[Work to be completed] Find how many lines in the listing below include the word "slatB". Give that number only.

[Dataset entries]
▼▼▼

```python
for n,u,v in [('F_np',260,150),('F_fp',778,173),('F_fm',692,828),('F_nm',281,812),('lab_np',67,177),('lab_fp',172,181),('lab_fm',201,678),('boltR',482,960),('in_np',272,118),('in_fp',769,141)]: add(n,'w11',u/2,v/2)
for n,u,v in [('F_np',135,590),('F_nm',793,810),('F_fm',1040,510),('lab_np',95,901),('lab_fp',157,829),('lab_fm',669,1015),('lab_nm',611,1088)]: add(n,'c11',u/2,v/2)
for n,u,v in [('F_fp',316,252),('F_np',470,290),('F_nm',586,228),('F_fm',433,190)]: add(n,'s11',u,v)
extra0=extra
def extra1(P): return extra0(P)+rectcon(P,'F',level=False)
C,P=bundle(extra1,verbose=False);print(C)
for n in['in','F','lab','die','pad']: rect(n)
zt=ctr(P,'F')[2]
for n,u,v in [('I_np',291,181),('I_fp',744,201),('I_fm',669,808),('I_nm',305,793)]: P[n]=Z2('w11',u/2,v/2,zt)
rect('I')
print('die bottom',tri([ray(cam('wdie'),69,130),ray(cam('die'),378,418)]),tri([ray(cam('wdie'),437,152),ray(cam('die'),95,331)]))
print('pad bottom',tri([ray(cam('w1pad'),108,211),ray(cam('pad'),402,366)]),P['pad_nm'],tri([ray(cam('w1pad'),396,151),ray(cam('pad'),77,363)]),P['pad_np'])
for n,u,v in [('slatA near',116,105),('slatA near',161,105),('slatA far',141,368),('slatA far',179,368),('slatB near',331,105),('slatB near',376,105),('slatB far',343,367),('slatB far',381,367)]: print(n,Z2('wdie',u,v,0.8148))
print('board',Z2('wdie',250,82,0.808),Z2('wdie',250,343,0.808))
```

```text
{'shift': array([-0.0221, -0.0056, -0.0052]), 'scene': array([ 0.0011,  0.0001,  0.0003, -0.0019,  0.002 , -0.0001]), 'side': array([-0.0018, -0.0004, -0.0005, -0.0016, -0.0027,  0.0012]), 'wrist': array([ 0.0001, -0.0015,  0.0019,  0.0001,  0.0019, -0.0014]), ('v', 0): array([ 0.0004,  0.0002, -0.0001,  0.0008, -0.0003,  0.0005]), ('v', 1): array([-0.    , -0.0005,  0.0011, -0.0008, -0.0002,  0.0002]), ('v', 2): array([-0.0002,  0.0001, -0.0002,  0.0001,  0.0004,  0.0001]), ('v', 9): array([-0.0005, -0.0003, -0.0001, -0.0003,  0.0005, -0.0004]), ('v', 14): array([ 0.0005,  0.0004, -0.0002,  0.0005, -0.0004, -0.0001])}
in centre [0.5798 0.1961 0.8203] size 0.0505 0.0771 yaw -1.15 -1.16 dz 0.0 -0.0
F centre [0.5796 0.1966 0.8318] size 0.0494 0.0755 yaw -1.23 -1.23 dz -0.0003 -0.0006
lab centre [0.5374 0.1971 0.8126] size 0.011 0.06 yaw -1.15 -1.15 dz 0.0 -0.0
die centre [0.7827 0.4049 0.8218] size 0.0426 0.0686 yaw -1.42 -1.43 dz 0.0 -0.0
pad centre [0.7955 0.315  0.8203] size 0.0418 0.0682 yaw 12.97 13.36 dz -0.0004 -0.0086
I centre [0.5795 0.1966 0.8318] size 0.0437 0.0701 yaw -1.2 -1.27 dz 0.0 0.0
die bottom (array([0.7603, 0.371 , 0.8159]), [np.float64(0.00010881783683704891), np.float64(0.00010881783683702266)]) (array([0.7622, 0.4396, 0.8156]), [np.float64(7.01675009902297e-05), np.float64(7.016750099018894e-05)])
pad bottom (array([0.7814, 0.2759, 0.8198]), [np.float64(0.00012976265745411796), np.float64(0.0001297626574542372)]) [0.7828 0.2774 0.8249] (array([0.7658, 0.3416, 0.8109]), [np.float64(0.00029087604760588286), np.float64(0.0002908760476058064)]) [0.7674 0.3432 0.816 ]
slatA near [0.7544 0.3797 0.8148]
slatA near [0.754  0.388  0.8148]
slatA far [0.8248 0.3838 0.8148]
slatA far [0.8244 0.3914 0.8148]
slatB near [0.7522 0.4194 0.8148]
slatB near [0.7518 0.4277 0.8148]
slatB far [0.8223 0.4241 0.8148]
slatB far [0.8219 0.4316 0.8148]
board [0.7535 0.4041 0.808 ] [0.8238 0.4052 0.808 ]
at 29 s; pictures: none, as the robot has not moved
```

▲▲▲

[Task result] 5